Corporate Leadership in the Climate Emergency

[The following is a quick update of the four essential characteristics of a credible corporate climate strategy that I developed whilst working for Forum for the Future]


1) Understand your exposure to climate risk. In all its forms - whether from the physical impacts of climate change or from the societal response; and across your entire value chain (including the public infrastructure upon which your company relies). Any serious consideration of these risks *should* serve as the wake-up call as to the strategic importance of climate change to all businesses.


2) Embrace targets that are fit for purpose. Which, for any company with aspirations to leadership, now means aiming for zero emissions (or better!) by 2030. The remaining carbon budget to have a half-decent chance of remaining under 1.5C is now so small that any company aspiring to leadership must seek to decarbonize well in advance of 2050.

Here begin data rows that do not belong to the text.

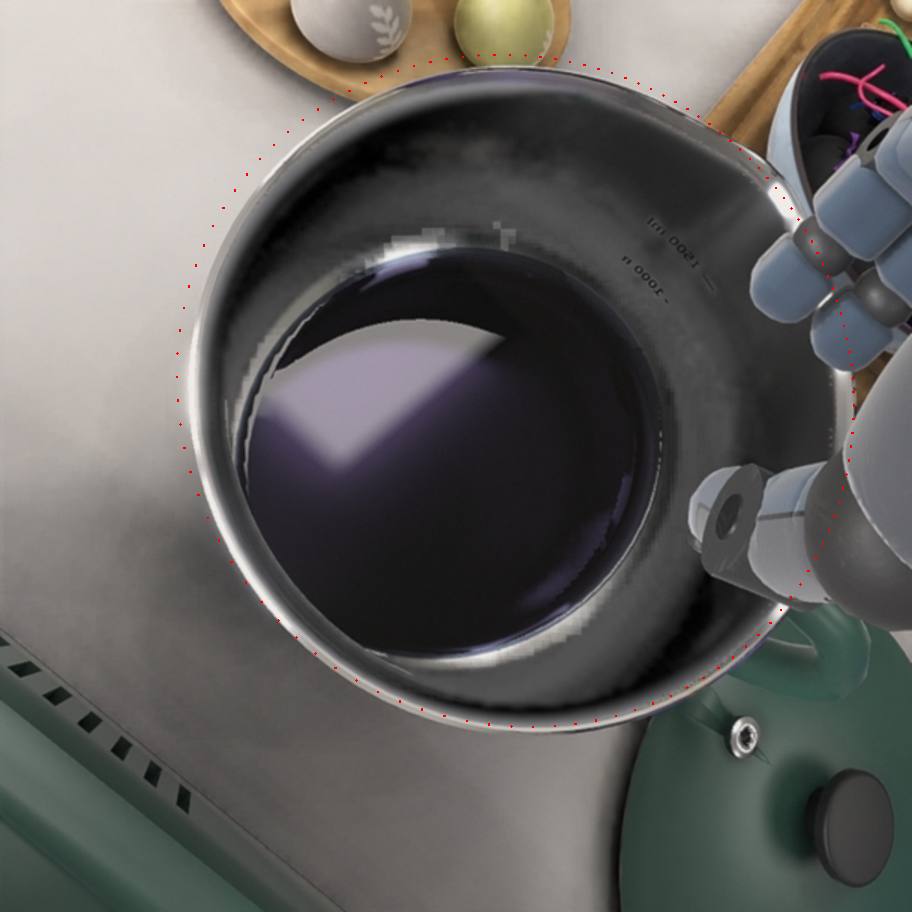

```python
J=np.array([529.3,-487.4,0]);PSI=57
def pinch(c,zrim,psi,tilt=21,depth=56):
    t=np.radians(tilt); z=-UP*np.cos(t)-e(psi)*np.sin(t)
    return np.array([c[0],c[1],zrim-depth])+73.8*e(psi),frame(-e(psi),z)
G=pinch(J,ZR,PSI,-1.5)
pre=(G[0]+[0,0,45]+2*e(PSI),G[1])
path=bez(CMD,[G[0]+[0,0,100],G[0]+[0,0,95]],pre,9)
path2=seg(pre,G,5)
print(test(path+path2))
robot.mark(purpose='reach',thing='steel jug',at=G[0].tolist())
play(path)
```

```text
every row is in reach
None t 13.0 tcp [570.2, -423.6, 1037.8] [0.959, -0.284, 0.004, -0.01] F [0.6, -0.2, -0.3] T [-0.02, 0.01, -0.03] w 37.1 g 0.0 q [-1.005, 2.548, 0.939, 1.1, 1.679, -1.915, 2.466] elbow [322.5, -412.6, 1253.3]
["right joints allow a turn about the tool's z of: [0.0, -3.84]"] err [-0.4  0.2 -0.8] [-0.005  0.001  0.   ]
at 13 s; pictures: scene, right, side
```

3) Align the fundamentals of your business. Yes, this means your business model – and the products and services your company sells – must be fit-for-purpose. Having an ultra-efficient supply chain won’t cut it if your supply chain is producing something that’s part of the problem… 


4) Engage, advocate, and influence ! It’s no longer sufficient for a corporate leader to simply tackle their own value chain – leaders must now become effective advocates for – and agents of – wide, societal decarbonisation. After all, even if you get your own emissions to zero, your company remains exposed to climate risk if societal emissions remain…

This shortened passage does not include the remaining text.